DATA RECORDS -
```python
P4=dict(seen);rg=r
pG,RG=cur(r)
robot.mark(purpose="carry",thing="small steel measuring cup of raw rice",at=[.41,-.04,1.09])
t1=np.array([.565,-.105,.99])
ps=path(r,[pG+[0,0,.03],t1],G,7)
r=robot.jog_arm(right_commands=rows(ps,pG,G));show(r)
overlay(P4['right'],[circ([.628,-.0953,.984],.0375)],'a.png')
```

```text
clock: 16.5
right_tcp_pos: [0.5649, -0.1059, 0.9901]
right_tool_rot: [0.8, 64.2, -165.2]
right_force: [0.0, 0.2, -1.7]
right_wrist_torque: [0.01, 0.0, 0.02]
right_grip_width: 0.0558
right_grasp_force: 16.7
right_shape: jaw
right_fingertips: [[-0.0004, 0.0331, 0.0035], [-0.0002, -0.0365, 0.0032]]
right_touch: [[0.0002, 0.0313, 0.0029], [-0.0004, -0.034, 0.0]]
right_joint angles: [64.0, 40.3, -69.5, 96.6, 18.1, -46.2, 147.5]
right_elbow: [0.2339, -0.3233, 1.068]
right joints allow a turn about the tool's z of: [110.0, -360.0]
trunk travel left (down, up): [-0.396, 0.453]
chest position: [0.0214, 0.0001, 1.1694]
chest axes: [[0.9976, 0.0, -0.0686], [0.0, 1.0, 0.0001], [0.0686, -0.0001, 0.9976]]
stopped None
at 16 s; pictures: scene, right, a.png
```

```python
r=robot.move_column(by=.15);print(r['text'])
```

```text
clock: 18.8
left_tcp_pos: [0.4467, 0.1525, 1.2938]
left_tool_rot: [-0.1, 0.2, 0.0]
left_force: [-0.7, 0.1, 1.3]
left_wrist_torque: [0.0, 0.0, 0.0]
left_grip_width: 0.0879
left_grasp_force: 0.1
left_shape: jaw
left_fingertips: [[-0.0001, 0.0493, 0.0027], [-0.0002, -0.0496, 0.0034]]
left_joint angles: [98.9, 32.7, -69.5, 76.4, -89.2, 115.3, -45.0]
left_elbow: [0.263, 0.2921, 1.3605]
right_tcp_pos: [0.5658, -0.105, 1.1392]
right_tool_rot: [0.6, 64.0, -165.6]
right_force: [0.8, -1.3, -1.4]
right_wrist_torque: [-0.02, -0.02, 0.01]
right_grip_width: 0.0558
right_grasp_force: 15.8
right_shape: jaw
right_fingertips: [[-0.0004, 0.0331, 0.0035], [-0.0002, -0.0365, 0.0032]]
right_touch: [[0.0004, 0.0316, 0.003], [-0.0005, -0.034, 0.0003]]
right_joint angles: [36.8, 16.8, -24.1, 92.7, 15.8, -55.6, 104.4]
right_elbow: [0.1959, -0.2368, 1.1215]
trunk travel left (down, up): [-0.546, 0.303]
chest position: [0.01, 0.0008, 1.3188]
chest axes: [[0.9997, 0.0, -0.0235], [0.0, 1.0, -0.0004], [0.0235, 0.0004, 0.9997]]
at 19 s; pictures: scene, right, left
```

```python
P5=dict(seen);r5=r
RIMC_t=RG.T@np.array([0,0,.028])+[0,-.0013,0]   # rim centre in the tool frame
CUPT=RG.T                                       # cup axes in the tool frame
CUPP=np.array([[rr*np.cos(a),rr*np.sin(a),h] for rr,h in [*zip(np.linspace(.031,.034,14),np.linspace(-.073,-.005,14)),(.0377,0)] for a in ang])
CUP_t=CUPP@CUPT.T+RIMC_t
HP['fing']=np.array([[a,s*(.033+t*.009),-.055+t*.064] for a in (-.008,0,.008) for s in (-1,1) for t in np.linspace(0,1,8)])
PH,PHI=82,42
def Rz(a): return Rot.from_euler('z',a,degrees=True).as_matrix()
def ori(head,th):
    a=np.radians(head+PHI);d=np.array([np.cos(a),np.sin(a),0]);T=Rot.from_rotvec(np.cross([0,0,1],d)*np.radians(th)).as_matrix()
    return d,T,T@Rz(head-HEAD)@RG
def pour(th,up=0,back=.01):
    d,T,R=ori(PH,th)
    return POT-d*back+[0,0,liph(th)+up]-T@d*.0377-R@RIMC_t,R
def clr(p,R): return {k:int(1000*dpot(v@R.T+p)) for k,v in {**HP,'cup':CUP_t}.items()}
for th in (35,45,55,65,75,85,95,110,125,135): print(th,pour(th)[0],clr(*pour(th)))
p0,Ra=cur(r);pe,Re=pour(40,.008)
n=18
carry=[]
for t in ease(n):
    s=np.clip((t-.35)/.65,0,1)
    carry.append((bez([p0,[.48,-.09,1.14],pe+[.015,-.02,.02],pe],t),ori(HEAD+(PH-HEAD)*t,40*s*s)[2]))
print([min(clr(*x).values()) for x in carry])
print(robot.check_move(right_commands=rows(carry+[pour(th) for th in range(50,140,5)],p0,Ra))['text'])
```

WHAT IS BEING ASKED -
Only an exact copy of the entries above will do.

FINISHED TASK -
```python
P4=dict(seen);rg=r
pG,RG=cur(r)
robot.mark(purpose="carry",thing="small steel measuring cup of raw rice",at=[.41,-.04,1.09])
t1=np.array([.565,-.105,.99])
ps=path(r,[pG+[0,0,.03],t1],G,7)
r=robot.jog_arm(right_commands=rows(ps,pG,G));show(r)
overlay(P4['right'],[circ([.628,-.0953,.984],.0375)],'a.png')
```

```text
clock: 16.5
right_tcp_pos: [0.5649, -0.1059, 0.9901]
right_tool_rot: [0.8, 64.2, -165.2]
right_force: [0.0, 0.2, -1.7]
right_wrist_torque: [0.01, 0.0, 0.02]
right_grip_width: 0.0558
right_grasp_force: 16.7
right_shape: jaw
right_fingertips: [[-0.0004, 0.0331, 0.0035], [-0.0002, -0.0365, 0.0032]]
right_touch: [[0.0002, 0.0313, 0.0029], [-0.0004, -0.034, 0.0]]
right_joint angles: [64.0, 40.3, -69.5, 96.6, 18.1, -46.2, 147.5]
right_elbow: [0.2339, -0.3233, 1.068]
right joints allow a turn about the tool's z of: [110.0, -360.0]
trunk travel left (down, up): [-0.396, 0.453]
chest position: [0.0214, 0.0001, 1.1694]
chest axes: [[0.9976, 0.0, -0.0686], [0.0, 1.0, 0.0001], [0.0686, -0.0001, 0.9976]]
stopped None
at 16 s; pictures: scene, right, a.png
```

```python
r=robot.move_column(by=.15);print(r['text'])
```

```text
clock: 18.8
left_tcp_pos: [0.4467, 0.1525, 1.2938]
left_tool_rot: [-0.1, 0.2, 0.0]
left_force: [-0.7, 0.1, 1.3]
left_wrist_torque: [0.0, 0.0, 0.0]
left_grip_width: 0.0879
left_grasp_force: 0.1
left_shape: jaw
left_fingertips: [[-0.0001, 0.0493, 0.0027], [-0.0002, -0.0496, 0.0034]]
left_joint angles: [98.9, 32.7, -69.5, 76.4, -89.2, 115.3, -45.0]
left_elbow: [0.263, 0.2921, 1.3605]
right_tcp_pos: [0.5658, -0.105, 1.1392]
right_tool_rot: [0.6, 64.0, -165.6]
right_force: [0.8, -1.3, -1.4]
right_wrist_torque: [-0.02, -0.02, 0.01]
right_grip_width: 0.0558
right_grasp_force: 15.8
right_shape: jaw
right_fingertips: [[-0.0004, 0.0331, 0.0035], [-0.0002, -0.0365, 0.0032]]
right_touch: [[0.0004, 0.0316, 0.003], [-0.0005, -0.034, 0.0003]]
right_joint angles: [36.8, 16.8, -24.1, 92.7, 15.8, -55.6, 104.4]
right_elbow: [0.1959, -0.2368, 1.1215]
trunk travel left (down, up): [-0.546, 0.303]
chest position: [0.01, 0.0008, 1.3188]
chest axes: [[0.9997, 0.0, -0.0235], [0.0, 1.0, -0.0004], [0.0235, 0.0004, 0.9997]]
at 19 s; pictures: scene, right, left
```

```python
P5=dict(seen);r5=r
RIMC_t=RG.T@np.array([0,0,.028])+[0,-.0013,0]   # rim centre in the tool frame
CUPT=RG.T                                       # cup axes in the tool frame
CUPP=np.array([[rr*np.cos(a),rr*np.sin(a),h] for rr,h in [*zip(np.linspace(.031,.034,14),np.linspace(-.073,-.005,14)),(.0377,0)] for a in ang])
CUP_t=CUPP@CUPT.T+RIMC_t
HP['fing']=np.array([[a,s*(.033+t*.009),-.055+t*.064] for a in (-.008,0,.008) for s in (-1,1) for t in np.linspace(0,1,8)])
PH,PHI=82,42
def Rz(a): return Rot.from_euler('z',a,degrees=True).as_matrix()
def ori(head,th):
    a=np.radians(head+PHI);d=np.array([np.cos(a),np.sin(a),0]);T=Rot.from_rotvec(np.cross([0,0,1],d)*np.radians(th)).as_matrix()
    return d,T,T@Rz(head-HEAD)@RG
def pour(th,up=0,back=.01):
    d,T,R=ori(PH,th)
    return POT-d*back+[0,0,liph(th)+up]-T@d*.0377-R@RIMC_t,R
def clr(p,R): return {k:int(1000*dpot(v@R.T+p)) for k,v in {**HP,'cup':CUP_t}.items()}
for th in (35,45,55,65,75,85,95,110,125,135): print(th,pour(th)[0],clr(*pour(th)))
p0,Ra=cur(r);pe,Re=pour(40,.008)
n=18
carry=[]
for t in ease(n):
    s=np.clip((t-.35)/.65,0,1)
    carry.append((bez([p0,[.48,-.09,1.14],pe+[.015,-.02,.02],pe],t),ori(HEAD+(PH-HEAD)*t,40*s*s)[2]))
print([min(clr(*x).values()) for x in carry])
print(robot.check_move(right_commands=rows(carry+[pour(th) for th in range(50,140,5)],p0,Ra))['text'])
```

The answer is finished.